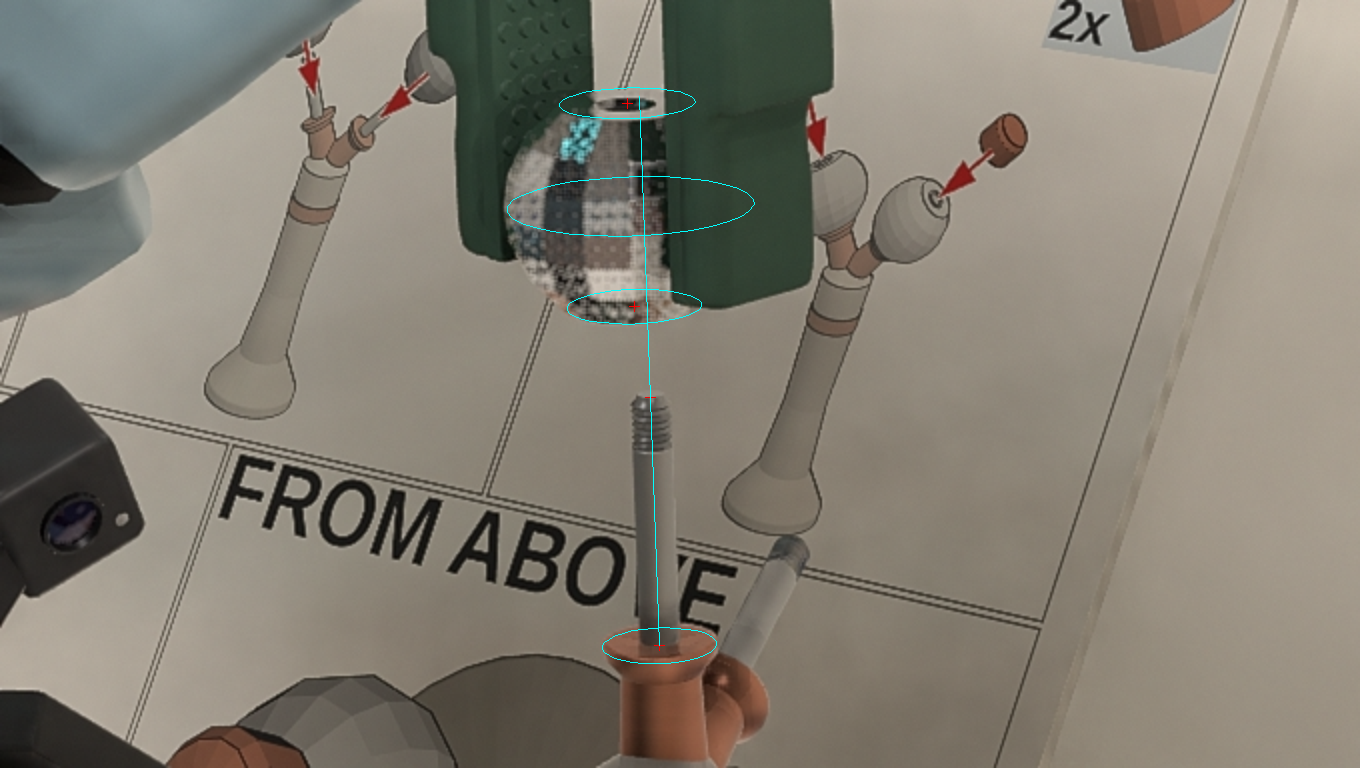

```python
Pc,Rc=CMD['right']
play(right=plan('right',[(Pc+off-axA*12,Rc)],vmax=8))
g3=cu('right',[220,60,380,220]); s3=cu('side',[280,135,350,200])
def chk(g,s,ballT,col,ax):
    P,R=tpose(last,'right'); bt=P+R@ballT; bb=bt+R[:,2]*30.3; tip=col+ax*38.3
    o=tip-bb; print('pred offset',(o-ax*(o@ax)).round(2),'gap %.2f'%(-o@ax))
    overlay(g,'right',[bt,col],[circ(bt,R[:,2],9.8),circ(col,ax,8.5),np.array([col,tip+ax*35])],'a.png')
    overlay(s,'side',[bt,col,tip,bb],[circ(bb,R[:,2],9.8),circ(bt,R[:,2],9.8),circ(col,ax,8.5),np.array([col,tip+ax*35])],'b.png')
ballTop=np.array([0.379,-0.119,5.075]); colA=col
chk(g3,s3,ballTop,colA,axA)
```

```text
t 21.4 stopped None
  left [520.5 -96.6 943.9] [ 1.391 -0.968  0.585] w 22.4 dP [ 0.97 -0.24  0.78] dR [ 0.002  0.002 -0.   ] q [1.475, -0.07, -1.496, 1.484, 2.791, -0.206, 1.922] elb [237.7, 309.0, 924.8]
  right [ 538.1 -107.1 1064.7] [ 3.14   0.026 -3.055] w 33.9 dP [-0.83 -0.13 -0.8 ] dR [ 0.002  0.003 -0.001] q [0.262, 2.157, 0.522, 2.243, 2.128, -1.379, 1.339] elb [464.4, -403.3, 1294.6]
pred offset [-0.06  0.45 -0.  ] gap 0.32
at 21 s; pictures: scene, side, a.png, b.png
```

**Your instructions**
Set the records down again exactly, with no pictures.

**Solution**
```python
Pc,Rc=CMD['right']
play(right=plan('right',[(Pc+off-axA*12,Rc)],vmax=8))
g3=cu('right',[220,60,380,220]); s3=cu('side',[280,135,350,200])
def chk(g,s,ballT,col,ax):
    P,R=tpose(last,'right'); bt=P+R@ballT; bb=bt+R[:,2]*30.3; tip=col+ax*38.3
    o=tip-bb; print('pred offset',(o-ax*(o@ax)).round(2),'gap %.2f'%(-o@ax))
    overlay(g,'right',[bt,col],[circ(bt,R[:,2],9.8),circ(col,ax,8.5),np.array([col,tip+ax*35])],'a.png')
    overlay(s,'side',[bt,col,tip,bb],[circ(bb,R[:,2],9.8),circ(bt,R[:,2],9.8),circ(col,ax,8.5),np.array([col,tip+ax*35])],'b.png')
ballTop=np.array([0.379,-0.119,5.075]); colA=col
chk(g3,s3,ballTop,colA,axA)
```

```text
t 21.4 stopped None
  left [520.5 -96.6 943.9] [ 1.391 -0.968  0.585] w 22.4 dP [ 0.97 -0.24  0.78] dR [ 0.002  0.002 -0.   ] q [1.475, -0.07, -1.496, 1.484, 2.791, -0.206, 1.922] elb [237.7, 309.0, 924.8]
  right [ 538.1 -107.1 1064.7] [ 3.14   0.026 -3.055] w 33.9 dP [-0.83 -0.13 -0.8 ] dR [ 0.002  0.003 -0.001] q [0.262, 2.157, 0.522, 2.243, 2.128, -1.379, 1.339] elb [464.4, -403.3, 1294.6]
pred offset [-0.06  0.45 -0.  ] gap 0.32
at 21 s; pictures: scene, side, a.png, b.png
```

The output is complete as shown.